Беатриса, стоявшая у окна и трогавшая край ткани, закрывающей стекло, даже не обернулась.
— Я.
Анна подняла глаза.
— Почему?
— Потому что здесь она не слышит мужиков, когда те приходят поздно и пахнут шкурами, дорогой и вином. Потому что здесь она не путается под ногами в горнице. Потому что здесь ей спокойнее.
— И холоднее.
— Да.
— И страшнее.
Теперь Беатриса всё-таки повернулась.
— Не всегда можно выбрать сразу всё, Анна.
Голос был ровный. Спокойный. И от этого упрёк в нём прозвучал сильнее, чем если бы она огрызнулась.
Анна опустила взгляд на кашу.
— Знаю.
— Нет, — тихо сказала Беатриса. — Пока ещё нет. Ты думаешь, что если видишь недоделанное, его можно исправить, и будет хорошо. Иногда можно. Иногда нет. Иногда приходится выбирать, какой холод терпеть. И кого от него прятать.
Анна медленно кивнула.
— Тогда мы сделаем здесь теплее.
— Сделаем.
И это короткое «мы» прозвучало почти оглушительно.
Анна подняла голову.
Беатриса уже смотрела на Матильду и, кажется, сама не заметила, что сказала.
Но слово было сказано.
И назад уже не заберёшь.
К полудню дом вернулся к жизни, но не к обычной. К той жизни, которая идёт тише после тяжёлой ночи. Жеро ругался уже не так звонко. Алис стучала посудой осторожнее. Мартен, проходя мимо комнаты Матильды, сбавлял шаг. Даже баран во дворе, по мнению Анны, блеял с меньшей злобой, хотя, возможно, она уже просто начинала очеловечивать скотину от недосыпа.
Она вышла в горницу, умыла лицо холодной водой так, что защипало кожу, поправила волосы и впервые за весь день оглядела дом не глазами сиделки, а хозяйки.

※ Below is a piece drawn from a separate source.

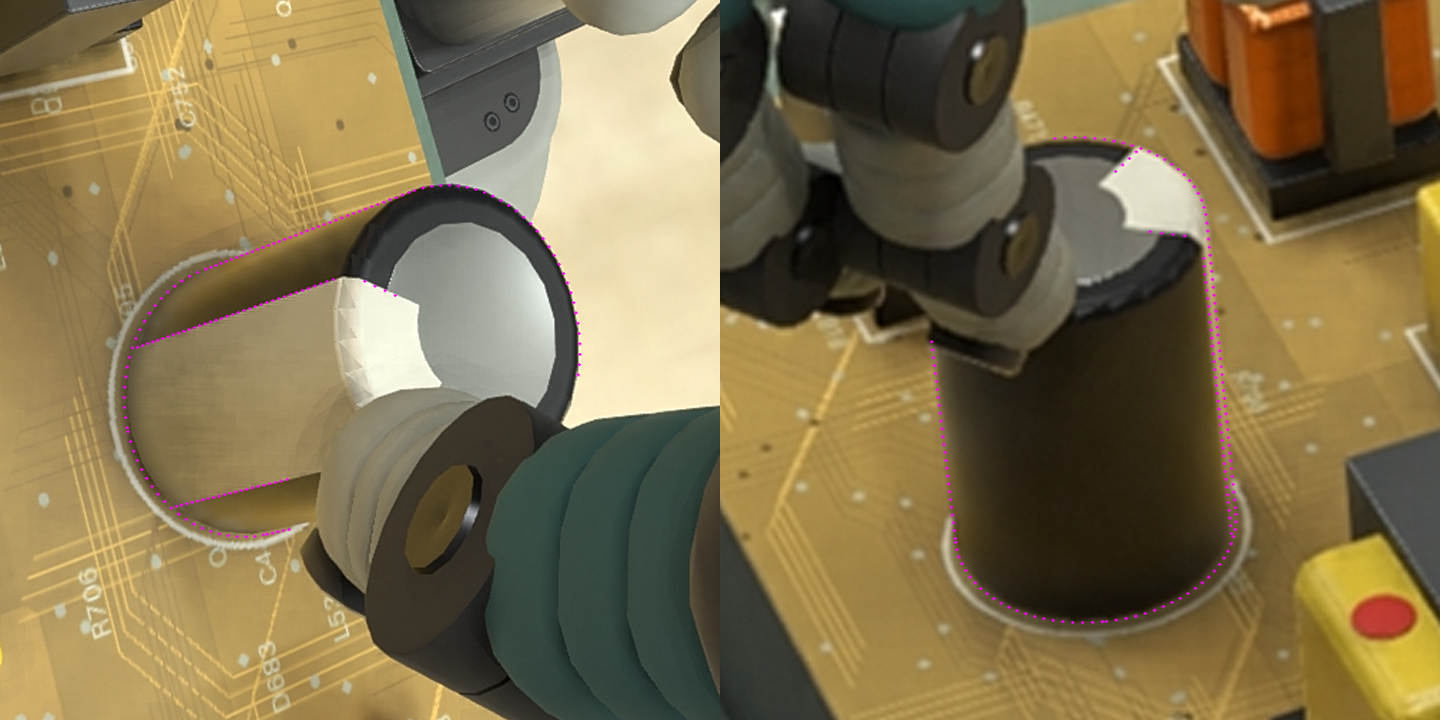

Свет сегодня был другой. После ночного снега он падал в окна гуще, холоднее, будто отражался от всего сразу. На столе лежала серая шерстяная ткань, рядом стояли две её вчерашние детские рукавицы — уже пара, ровная, добротная, без лишнего украшательства, но ладная. Возле очага на перекладине сохли полотенца. Над ним же висели пучки сушёных трав — полынь, чабрец, мята, ещё что-то горькое, густо пахнущее зимой и лечением. Вдоль стены, где раньше торчали кое-как засунутые вещи, теперь висели крюки, и на них было развешано всё так, что даже глазу становилось легче. Под лавкой стояли короба. У двери лежала новая толстая дорожка из грубой ткани, чтобы грязь не тащили по всему дому.